176 Sorrow and Struggle, 1
176 sorrow and struggle
Still so sad, still so sad, but still there trying to struggle,
It's still vague, it's still chaotic, and everything you want to do is so difficult.
It's unimaginably difficult, and even so difficult that it's a little painful, a little tormented, and a little hard to find. Pen, fun, and www.biquge.info
Is it just lamenting there?
Just whining there? Just complaining there?
It was as if everything was completely empty there.
Everything was empty there, and everything was there as if it had completely disappeared and disappeared.
I don't know what else I should believe, and I don't know what else I should bear and endure.
Just there weeping, just there weeping and sobbing silently in that silence.
It's just that there's some powerlessness in the heart, it's a sense of powerlessness in the face of everything, it's a powerlessness that is so sad.
In that indifference and indifference, I felt a kind of confusion, a pain and pain, only in that I felt a very painful pain,
I was scared there, but I felt a hardship in my life there, and it seemed to be a blow in my life.
It's just that I don't know what's going on there.
It's just not clear what is going on there.
I just don't know what everything is going on.
Why is there that there is no longer anything to be pursued and found?
It's as if everything is completely shattered and dead there.
It's as if everything is in it and can no longer be traced, it's a kind of thing that can't be lazy anymore,
There is nothing in life that cannot be lazy, just as if you are a little lazy, you will be completely destroyed and die there.
It's just struggling there, although it's going to be difficult, it's going to be hard, but it's still there and not giving up,
Some things are not easy to give up, and you can give up so easily.
There is still something that is difficult there, there is still something that hurts, and there is still something that is always looking for and cannot be found,
Forgetting there, also not knowing there, there is always something wrong there. ,
She wanted to find and find her own way, but she found that she was still there, no matter how she was, she still couldn't find her own way.
It was an unknown path, as if it were a painful and torturous road that was there for no time.
I felt death in that pain, I felt something unbearable in that pain, but I still struggled there,
But he was still there trying his best, as if there was no other choice there, and what he had was always unclear there.
There is something that hurts and hurts there, as if it is there to twitch every nerve of oneself,
It's just that I forget there, and I just forget there, and suddenly I find a lot of things that I still can't find there.
It's as if everything is completely shattered and dead there.
It's just that there's something that can't be waited for, it's just that it's unknown, it's a painful torment,
But there is still no way to do it in that place, that is, there is no way there.
Will there be grief?
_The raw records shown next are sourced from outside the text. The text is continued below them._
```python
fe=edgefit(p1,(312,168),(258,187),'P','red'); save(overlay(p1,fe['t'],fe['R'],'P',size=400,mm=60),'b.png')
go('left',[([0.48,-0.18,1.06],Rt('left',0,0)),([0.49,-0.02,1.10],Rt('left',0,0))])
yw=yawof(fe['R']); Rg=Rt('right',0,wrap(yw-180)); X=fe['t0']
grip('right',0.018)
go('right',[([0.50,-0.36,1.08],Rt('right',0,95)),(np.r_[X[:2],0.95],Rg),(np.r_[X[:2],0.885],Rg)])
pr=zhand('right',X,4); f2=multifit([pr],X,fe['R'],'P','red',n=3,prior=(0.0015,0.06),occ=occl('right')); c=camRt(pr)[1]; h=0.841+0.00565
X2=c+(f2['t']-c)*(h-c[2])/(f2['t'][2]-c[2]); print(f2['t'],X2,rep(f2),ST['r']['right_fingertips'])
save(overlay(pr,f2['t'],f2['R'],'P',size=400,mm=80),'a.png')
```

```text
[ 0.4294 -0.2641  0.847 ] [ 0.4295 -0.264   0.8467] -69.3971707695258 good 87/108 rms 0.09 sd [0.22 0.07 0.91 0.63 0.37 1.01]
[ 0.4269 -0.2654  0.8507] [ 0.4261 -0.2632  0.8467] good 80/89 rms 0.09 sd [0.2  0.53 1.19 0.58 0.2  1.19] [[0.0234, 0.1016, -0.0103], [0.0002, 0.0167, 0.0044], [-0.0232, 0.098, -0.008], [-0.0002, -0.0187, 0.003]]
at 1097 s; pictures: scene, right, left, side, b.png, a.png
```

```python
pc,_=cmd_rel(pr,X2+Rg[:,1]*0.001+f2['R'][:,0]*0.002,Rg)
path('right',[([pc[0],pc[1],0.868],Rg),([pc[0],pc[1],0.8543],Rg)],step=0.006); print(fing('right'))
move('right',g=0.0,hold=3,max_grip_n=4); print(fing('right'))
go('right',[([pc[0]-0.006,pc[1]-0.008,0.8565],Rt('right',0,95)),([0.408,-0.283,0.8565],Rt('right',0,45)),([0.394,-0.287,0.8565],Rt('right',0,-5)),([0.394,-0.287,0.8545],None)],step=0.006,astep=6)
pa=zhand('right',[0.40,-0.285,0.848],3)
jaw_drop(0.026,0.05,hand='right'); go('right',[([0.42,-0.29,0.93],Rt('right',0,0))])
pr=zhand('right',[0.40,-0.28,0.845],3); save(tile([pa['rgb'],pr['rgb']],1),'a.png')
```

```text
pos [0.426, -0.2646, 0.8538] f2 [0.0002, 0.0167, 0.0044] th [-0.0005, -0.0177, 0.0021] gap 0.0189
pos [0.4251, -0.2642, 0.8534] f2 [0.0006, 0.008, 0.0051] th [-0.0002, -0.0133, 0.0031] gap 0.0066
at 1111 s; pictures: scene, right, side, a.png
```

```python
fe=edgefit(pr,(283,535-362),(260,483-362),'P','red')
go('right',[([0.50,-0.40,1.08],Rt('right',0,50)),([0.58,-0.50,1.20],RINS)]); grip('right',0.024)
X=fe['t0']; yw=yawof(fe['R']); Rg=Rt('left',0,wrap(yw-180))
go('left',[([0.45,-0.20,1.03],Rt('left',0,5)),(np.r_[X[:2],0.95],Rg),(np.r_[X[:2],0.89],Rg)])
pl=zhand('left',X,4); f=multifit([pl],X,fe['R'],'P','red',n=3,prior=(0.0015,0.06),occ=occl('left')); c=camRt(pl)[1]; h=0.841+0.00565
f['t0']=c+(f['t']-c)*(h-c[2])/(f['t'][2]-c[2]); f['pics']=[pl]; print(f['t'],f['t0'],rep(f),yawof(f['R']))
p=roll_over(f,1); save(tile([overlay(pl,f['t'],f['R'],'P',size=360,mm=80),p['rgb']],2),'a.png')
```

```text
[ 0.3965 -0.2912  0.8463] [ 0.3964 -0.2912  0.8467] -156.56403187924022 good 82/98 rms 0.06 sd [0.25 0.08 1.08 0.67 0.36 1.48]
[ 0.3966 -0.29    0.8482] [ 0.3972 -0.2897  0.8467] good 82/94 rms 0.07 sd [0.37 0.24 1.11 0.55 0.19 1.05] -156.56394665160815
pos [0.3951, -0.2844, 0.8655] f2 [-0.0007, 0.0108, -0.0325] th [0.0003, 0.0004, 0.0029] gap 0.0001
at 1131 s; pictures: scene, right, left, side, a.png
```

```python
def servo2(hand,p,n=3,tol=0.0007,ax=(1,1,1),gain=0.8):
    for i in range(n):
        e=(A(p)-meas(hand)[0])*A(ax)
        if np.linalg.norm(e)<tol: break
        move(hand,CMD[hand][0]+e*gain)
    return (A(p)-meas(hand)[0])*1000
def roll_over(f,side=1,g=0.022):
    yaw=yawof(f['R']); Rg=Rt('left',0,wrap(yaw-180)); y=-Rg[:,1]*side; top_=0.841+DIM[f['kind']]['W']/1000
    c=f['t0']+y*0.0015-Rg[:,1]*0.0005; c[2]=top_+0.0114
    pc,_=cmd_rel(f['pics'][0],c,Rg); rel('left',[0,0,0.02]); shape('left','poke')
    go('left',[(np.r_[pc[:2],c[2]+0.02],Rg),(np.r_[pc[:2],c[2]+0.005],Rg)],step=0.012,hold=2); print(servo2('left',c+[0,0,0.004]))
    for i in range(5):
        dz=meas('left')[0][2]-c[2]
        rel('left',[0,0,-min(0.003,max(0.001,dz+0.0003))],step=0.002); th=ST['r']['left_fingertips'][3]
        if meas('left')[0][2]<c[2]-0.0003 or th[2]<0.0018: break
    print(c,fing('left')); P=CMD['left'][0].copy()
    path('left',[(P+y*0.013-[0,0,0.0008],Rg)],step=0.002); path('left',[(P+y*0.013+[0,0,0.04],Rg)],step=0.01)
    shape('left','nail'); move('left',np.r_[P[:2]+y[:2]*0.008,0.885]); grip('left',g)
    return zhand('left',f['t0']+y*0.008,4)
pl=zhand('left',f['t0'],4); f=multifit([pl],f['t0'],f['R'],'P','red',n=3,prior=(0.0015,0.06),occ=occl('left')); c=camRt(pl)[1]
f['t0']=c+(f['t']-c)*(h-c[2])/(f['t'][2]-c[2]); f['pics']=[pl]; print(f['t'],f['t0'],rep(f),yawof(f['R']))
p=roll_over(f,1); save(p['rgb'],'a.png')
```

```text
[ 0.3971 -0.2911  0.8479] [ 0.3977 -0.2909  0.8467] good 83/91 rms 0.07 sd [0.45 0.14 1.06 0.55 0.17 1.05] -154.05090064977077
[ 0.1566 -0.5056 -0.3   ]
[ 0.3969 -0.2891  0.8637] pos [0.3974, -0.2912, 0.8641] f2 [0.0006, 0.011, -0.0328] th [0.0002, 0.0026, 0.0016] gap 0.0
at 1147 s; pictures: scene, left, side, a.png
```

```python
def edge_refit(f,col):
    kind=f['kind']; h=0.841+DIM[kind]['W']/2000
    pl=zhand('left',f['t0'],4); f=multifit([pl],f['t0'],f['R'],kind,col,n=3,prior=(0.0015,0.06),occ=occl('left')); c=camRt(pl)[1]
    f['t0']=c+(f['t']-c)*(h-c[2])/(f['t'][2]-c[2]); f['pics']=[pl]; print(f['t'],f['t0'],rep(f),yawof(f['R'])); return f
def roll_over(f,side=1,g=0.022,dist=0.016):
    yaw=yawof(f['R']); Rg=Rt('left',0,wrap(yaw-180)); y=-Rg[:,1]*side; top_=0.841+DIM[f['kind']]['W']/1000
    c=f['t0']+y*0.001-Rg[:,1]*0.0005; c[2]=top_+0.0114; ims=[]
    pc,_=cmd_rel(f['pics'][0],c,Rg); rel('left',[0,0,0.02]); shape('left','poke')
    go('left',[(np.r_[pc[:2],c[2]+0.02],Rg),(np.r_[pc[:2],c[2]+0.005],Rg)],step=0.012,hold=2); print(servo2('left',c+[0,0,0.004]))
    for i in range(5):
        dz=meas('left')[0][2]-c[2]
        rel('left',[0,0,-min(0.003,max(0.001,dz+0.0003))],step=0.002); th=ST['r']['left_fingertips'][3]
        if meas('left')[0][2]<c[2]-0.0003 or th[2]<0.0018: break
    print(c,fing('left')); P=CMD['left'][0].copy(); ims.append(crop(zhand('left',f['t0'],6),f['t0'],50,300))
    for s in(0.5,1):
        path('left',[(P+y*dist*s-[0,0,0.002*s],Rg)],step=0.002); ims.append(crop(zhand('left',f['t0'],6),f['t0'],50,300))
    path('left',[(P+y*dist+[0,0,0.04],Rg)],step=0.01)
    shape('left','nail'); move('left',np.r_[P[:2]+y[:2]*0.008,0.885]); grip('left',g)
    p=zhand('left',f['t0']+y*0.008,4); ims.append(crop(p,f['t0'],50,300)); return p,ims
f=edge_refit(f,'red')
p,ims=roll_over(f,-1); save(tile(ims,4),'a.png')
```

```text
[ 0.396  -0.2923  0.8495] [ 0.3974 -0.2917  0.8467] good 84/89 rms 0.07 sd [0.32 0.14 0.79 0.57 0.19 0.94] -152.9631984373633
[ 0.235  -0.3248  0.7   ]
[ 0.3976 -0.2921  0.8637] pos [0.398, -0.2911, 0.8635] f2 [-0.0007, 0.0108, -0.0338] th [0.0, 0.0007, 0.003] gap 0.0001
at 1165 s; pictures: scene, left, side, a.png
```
Will it hurt there?
Or are there soft and silent convulsions?
I don't know what's going on with everything. I don't know exactly what's going on.
It's as if no matter what happens, you're always at fault there, as if no matter what you've done, you're always at fault there, and you shouldn't be.
It's as if I don't know what I'm doing wrong.
It's as if I don't know that I have to work so hard, so painfully struggling, struggling to the end, is it still a mistake?
Was he wrong all the way to the end?
Why is it that so hard and painful and painful efforts are still not enough,
It seems that it should not be there, and why is everything all about?
What should be done?
Feeling troubled there?
Do you feel the endless troubles there?
In that life, why is there always so many and a lot of troubles, why are there always feelings that the troubles are endlessly growing there?
It's as if hope is endlessly shattered and dying there.
It's just that there's not knowing, it's just that there's not knowing anything, but it's still waiting,
A lonely heart and a painful flesh that endures there, bears pressure there, and hardens there,
Everything has to be paid there, hard and very painful.
But in the pain and the price of pain, it is difficult to find, and it is also unknown there,
It was also there that I was sad and very painful and helpless to cry, sob, feel sadness, and feel the unknown.
struggling in that endless pain, as if there was no edge there,
He struggled in that sea of bitterness, resting, as if he could never reach the edge.
Just struggling on the edge of that endless pain, just there not knowing, just there inexplicable,
For a long time, I felt the depression there, and in the midst of that depression, I used my body and mind to bear the pressure there.
Waiting there.
Sometimes, waiting is just waiting, waiting is just waiting, lonely and helpless waiting there, and suffering there.
It's as if it's always unclear there, but it's just a very, very tormented there, and it's just a very, very much pain and pain there.
But I still can't find my own direction there, I work hard there, I work hard there,
It's almost like I'm going to rest, but I still can't feel the slightest bit of sweetness there.
It's just that I feel the pain there, some complain, and some when, I feel that I can't help but complain there, and I complain there, but there is no way to complain there.
In the end, I had no choice but to cry there silently?
Some times, I don't know what to do with myself, and sometimes I am there in pain and perseverance.
Spend time with your heart, but also feel and taste with your heart, and feel the life itself.
It was as if he was struggling in that and in that life itself.
There was a powerful backlash, and in the pain there, there was something that I couldn't hold on to.